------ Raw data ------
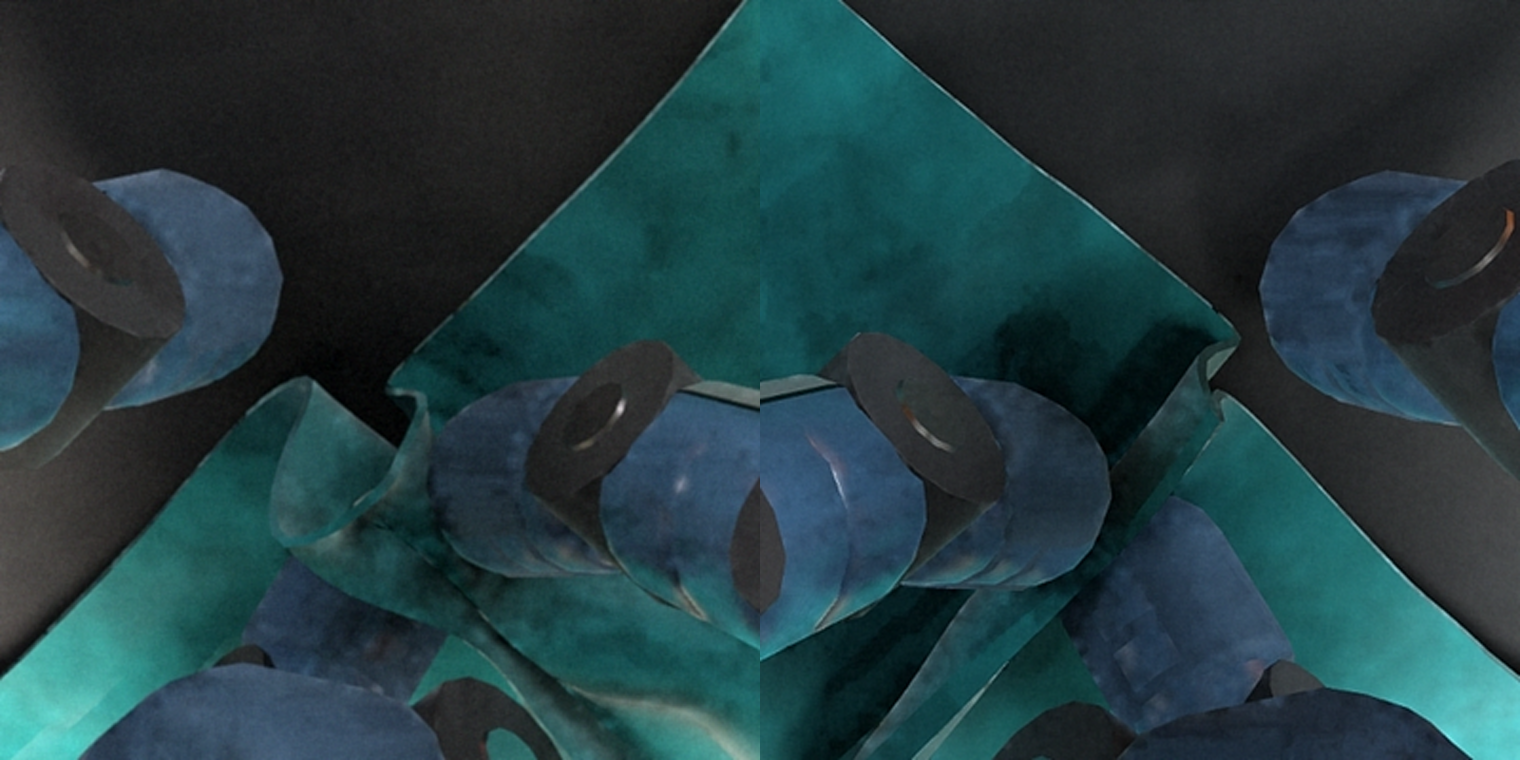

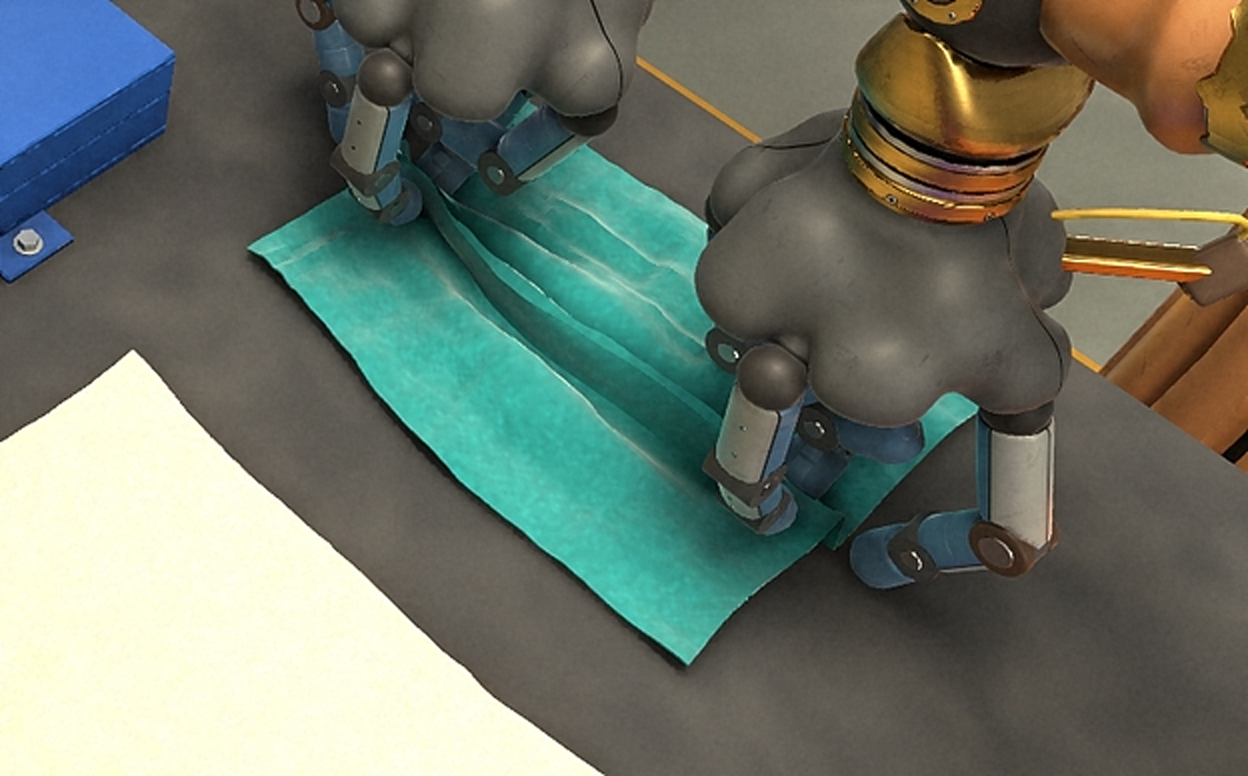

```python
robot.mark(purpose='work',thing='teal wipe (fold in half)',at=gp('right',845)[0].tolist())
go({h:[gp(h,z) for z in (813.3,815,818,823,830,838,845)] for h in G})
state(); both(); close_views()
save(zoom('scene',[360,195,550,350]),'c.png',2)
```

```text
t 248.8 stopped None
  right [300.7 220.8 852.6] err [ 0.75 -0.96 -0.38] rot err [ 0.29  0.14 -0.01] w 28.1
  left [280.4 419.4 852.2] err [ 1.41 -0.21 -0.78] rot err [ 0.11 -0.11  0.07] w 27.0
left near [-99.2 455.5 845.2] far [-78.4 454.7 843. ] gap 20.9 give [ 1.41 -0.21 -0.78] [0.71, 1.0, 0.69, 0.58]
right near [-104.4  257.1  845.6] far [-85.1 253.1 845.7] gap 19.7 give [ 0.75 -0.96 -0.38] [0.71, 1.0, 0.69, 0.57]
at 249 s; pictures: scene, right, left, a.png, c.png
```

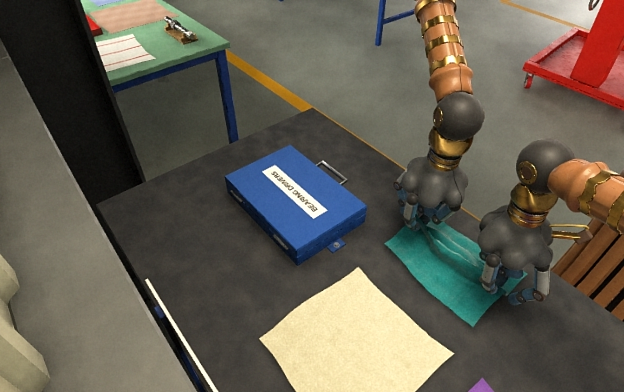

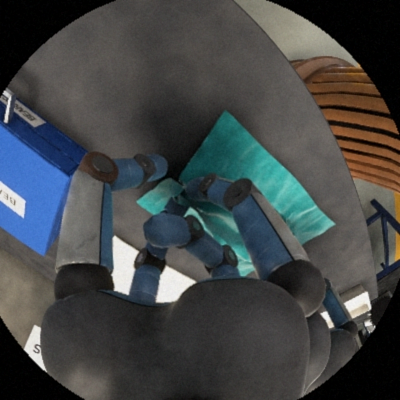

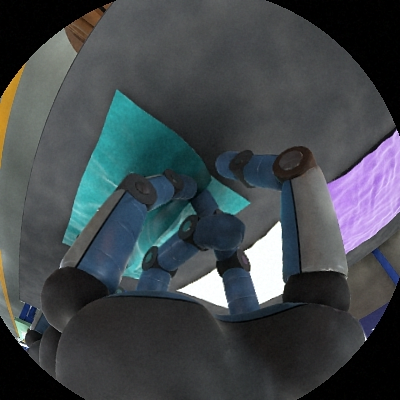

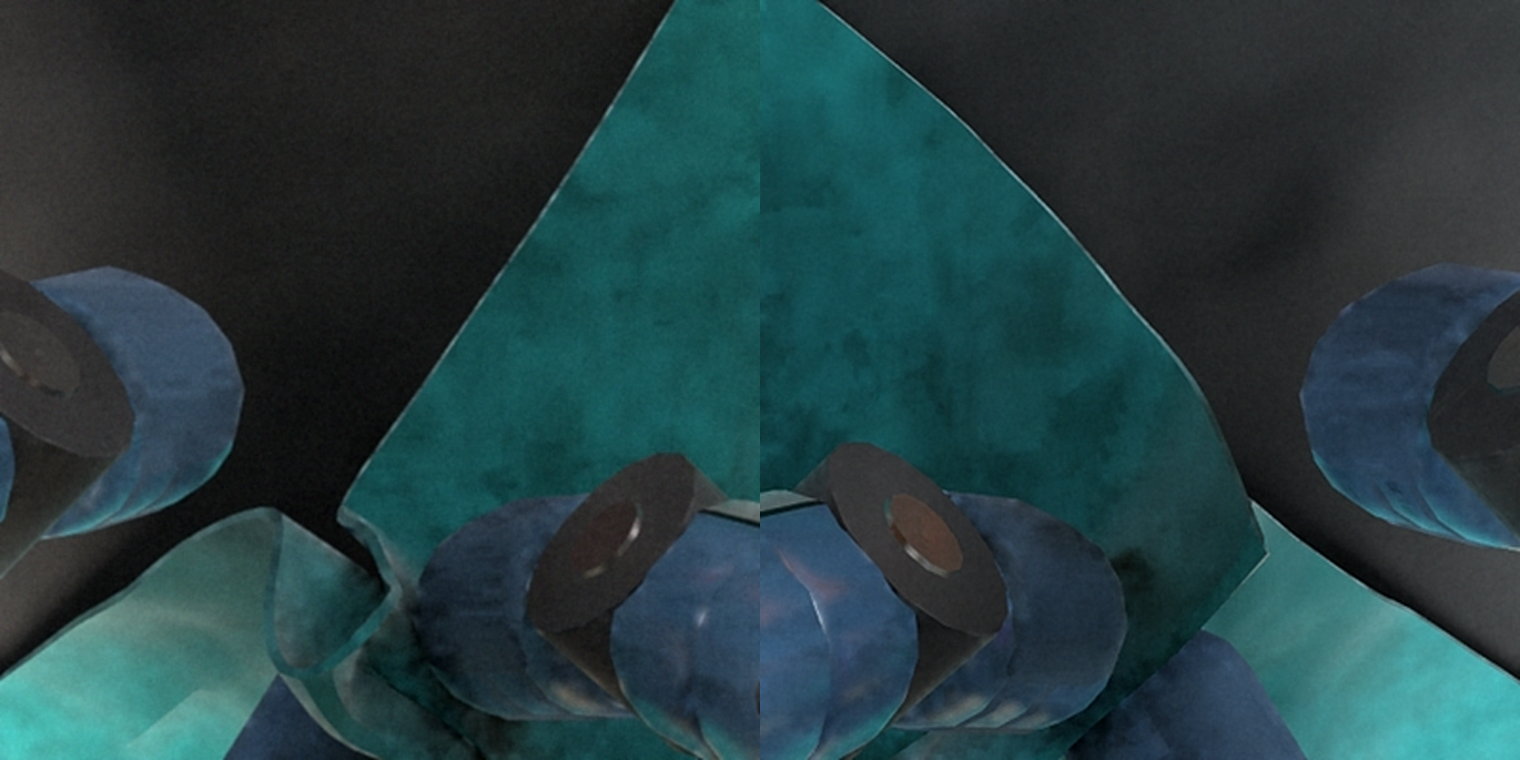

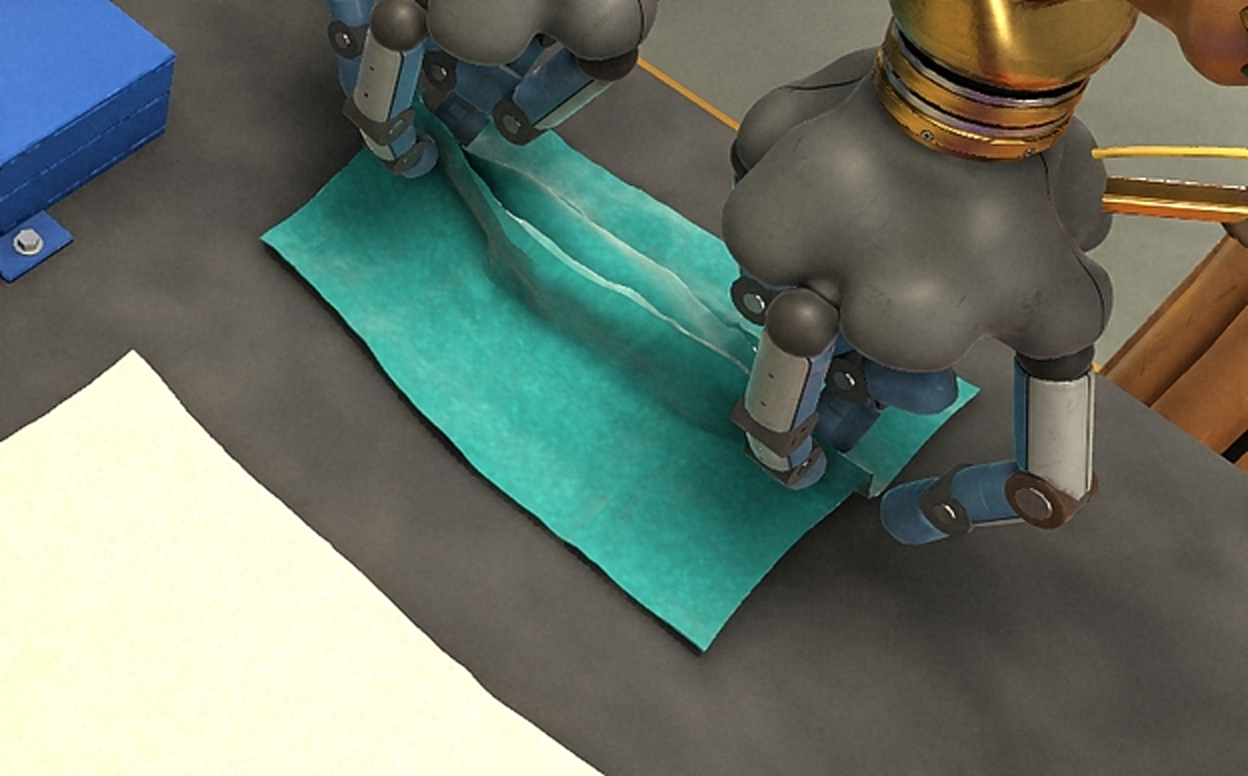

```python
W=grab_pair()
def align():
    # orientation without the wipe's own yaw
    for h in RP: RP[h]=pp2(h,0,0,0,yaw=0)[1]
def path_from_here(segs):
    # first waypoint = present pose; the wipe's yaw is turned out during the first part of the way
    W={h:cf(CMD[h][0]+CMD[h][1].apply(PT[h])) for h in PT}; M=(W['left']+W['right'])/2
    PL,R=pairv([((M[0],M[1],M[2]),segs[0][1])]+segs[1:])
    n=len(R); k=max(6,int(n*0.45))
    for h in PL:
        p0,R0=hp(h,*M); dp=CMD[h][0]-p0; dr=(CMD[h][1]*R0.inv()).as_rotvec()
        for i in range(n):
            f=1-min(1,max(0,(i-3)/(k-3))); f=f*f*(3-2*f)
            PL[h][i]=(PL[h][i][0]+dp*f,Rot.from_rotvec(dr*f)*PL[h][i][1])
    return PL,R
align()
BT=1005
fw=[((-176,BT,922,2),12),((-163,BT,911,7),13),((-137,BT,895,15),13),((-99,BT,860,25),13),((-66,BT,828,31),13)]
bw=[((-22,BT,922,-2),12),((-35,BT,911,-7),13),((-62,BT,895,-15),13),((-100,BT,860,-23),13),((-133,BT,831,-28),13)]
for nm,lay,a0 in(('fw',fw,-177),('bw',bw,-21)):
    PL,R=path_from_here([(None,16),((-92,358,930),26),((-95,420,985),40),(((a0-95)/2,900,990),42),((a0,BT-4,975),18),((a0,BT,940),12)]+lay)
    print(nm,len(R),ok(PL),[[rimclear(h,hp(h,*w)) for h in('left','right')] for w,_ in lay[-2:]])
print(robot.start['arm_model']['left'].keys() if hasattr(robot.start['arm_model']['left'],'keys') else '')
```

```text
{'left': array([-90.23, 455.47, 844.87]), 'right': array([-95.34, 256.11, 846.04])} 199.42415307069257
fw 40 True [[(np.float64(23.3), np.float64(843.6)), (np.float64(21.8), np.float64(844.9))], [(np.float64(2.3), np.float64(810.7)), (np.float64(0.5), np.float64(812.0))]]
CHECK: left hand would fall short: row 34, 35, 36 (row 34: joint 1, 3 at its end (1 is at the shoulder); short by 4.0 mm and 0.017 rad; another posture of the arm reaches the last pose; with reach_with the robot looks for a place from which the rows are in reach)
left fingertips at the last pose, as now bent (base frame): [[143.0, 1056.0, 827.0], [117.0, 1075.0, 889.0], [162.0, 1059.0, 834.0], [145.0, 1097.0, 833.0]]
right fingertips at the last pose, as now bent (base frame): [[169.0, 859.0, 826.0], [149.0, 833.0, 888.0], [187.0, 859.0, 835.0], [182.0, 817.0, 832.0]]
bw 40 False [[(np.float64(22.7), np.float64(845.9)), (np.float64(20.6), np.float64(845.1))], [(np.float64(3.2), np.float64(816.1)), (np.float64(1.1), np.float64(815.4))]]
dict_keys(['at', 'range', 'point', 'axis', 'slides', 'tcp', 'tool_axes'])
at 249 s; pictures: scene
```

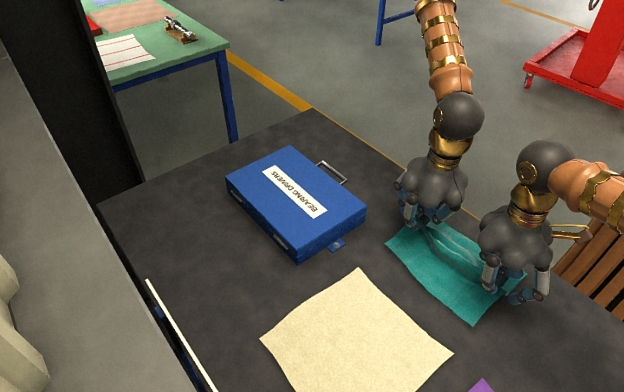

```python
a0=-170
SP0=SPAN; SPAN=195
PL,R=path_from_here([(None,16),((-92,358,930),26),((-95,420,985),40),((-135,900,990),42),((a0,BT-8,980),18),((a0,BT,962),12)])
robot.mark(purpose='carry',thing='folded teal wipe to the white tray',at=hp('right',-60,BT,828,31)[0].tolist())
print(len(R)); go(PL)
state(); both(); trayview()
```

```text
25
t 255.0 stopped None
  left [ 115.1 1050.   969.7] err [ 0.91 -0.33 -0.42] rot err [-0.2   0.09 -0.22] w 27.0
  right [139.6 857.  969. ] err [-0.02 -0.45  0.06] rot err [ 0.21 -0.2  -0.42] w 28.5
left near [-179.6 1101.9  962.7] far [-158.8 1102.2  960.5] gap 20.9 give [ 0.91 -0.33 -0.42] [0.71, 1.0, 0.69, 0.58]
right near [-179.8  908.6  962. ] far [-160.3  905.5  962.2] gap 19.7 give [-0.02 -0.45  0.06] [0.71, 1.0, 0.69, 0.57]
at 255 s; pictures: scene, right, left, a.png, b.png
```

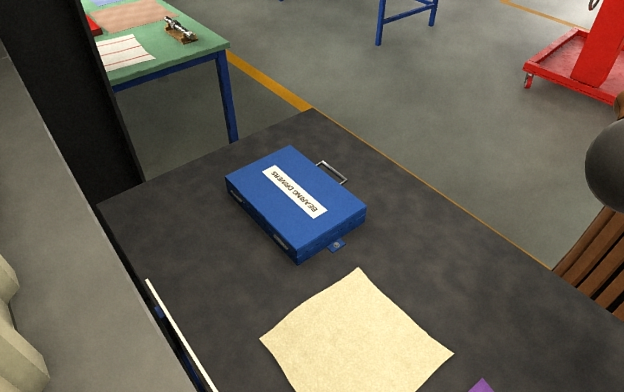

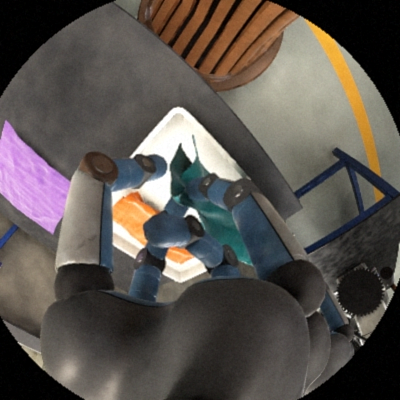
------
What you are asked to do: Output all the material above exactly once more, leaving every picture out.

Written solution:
```python
robot.mark(purpose='work',thing='teal wipe (fold in half)',at=gp('right',845)[0].tolist())
go({h:[gp(h,z) for z in (813.3,815,818,823,830,838,845)] for h in G})
state(); both(); close_views()
save(zoom('scene',[360,195,550,350]),'c.png',2)
```

```text
t 248.8 stopped None
  right [300.7 220.8 852.6] err [ 0.75 -0.96 -0.38] rot err [ 0.29  0.14 -0.01] w 28.1
  left [280.4 419.4 852.2] err [ 1.41 -0.21 -0.78] rot err [ 0.11 -0.11  0.07] w 27.0
left near [-99.2 455.5 845.2] far [-78.4 454.7 843. ] gap 20.9 give [ 1.41 -0.21 -0.78] [0.71, 1.0, 0.69, 0.58]
right near [-104.4  257.1  845.6] far [-85.1 253.1 845.7] gap 19.7 give [ 0.75 -0.96 -0.38] [0.71, 1.0, 0.69, 0.57]
at 249 s; pictures: scene, right, left, a.png, c.png
```






```python
W=grab_pair()
def align():
    # orientation without the wipe's own yaw
    for h in RP: RP[h]=pp2(h,0,0,0,yaw=0)[1]
def path_from_here(segs):
    # first waypoint = present pose; the wipe's yaw is turned out during the first part of the way
    W={h:cf(CMD[h][0]+CMD[h][1].apply(PT[h])) for h in PT}; M=(W['left']+W['right'])/2
    PL,R=pairv([((M[0],M[1],M[2]),segs[0][1])]+segs[1:])
    n=len(R); k=max(6,int(n*0.45))
    for h in PL:
        p0,R0=hp(h,*M); dp=CMD[h][0]-p0; dr=(CMD[h][1]*R0.inv()).as_rotvec()
        for i in range(n):
            f=1-min(1,max(0,(i-3)/(k-3))); f=f*f*(3-2*f)
            PL[h][i]=(PL[h][i][0]+dp*f,Rot.from_rotvec(dr*f)*PL[h][i][1])
    return PL,R
align()
BT=1005
fw=[((-176,BT,922,2),12),((-163,BT,911,7),13),((-137,BT,895,15),13),((-99,BT,860,25),13),((-66,BT,828,31),13)]
bw=[((-22,BT,922,-2),12),((-35,BT,911,-7),13),((-62,BT,895,-15),13),((-100,BT,860,-23),13),((-133,BT,831,-28),13)]
for nm,lay,a0 in(('fw',fw,-177),('bw',bw,-21)):
    PL,R=path_from_here([(None,16),((-92,358,930),26),((-95,420,985),40),(((a0-95)/2,900,990),42),((a0,BT-4,975),18),((a0,BT,940),12)]+lay)
    print(nm,len(R),ok(PL),[[rimclear(h,hp(h,*w)) for h in('left','right')] for w,_ in lay[-2:]])
print(robot.start['arm_model']['left'].keys() if hasattr(robot.start['arm_model']['left'],'keys') else '')
```

```text
{'left': array([-90.23, 455.47, 844.87]), 'right': array([-95.34, 256.11, 846.04])} 199.42415307069257
fw 40 True [[(np.float64(23.3), np.float64(843.6)), (np.float64(21.8), np.float64(844.9))], [(np.float64(2.3), np.float64(810.7)), (np.float64(0.5), np.float64(812.0))]]
CHECK: left hand would fall short: row 34, 35, 36 (row 34: joint 1, 3 at its end (1 is at the shoulder); short by 4.0 mm and 0.017 rad; another posture of the arm reaches the last pose; with reach_with the robot looks for a place from which the rows are in reach)
left fingertips at the last pose, as now bent (base frame): [[143.0, 1056.0, 827.0], [117.0, 1075.0, 889.0], [162.0, 1059.0, 834.0], [145.0, 1097.0, 833.0]]
right fingertips at the last pose, as now bent (base frame): [[169.0, 859.0, 826.0], [149.0, 833.0, 888.0], [187.0, 859.0, 835.0], [182.0, 817.0, 832.0]]
bw 40 False [[(np.float64(22.7), np.float64(845.9)), (np.float64(20.6), np.float64(845.1))], [(np.float64(3.2), np.float64(816.1)), (np.float64(1.1), np.float64(815.4))]]
dict_keys(['at', 'range', 'point', 'axis', 'slides', 'tcp', 'tool_axes'])
at 249 s; pictures: scene
```


```python
a0=-170
SP0=SPAN; SPAN=195
PL,R=path_from_here([(None,16),((-92,358,930),26),((-95,420,985),40),((-135,900,990),42),((a0,BT-8,980),18),((a0,BT,962),12)])
robot.mark(purpose='carry',thing='folded teal wipe to the white tray',at=hp('right',-60,BT,828,31)[0].tolist())
print(len(R)); go(PL)
state(); both(); trayview()
```

```text
25
t 255.0 stopped None
  left [ 115.1 1050.   969.7] err [ 0.91 -0.33 -0.42] rot err [-0.2   0.09 -0.22] w 27.0
  right [139.6 857.  969. ] err [-0.02 -0.45  0.06] rot err [ 0.21 -0.2  -0.42] w 28.5
left near [-179.6 1101.9  962.7] far [-158.8 1102.2  960.5] gap 20.9 give [ 0.91 -0.33 -0.42] [0.71, 1.0, 0.69, 0.58]
right near [-179.8  908.6  962. ] far [-160.3  905.5  962.2] gap 19.7 give [-0.02 -0.45  0.06] [0.71, 1.0, 0.69, 0.57]
at 255 s; pictures: scene, right, left, a.png, b.png
```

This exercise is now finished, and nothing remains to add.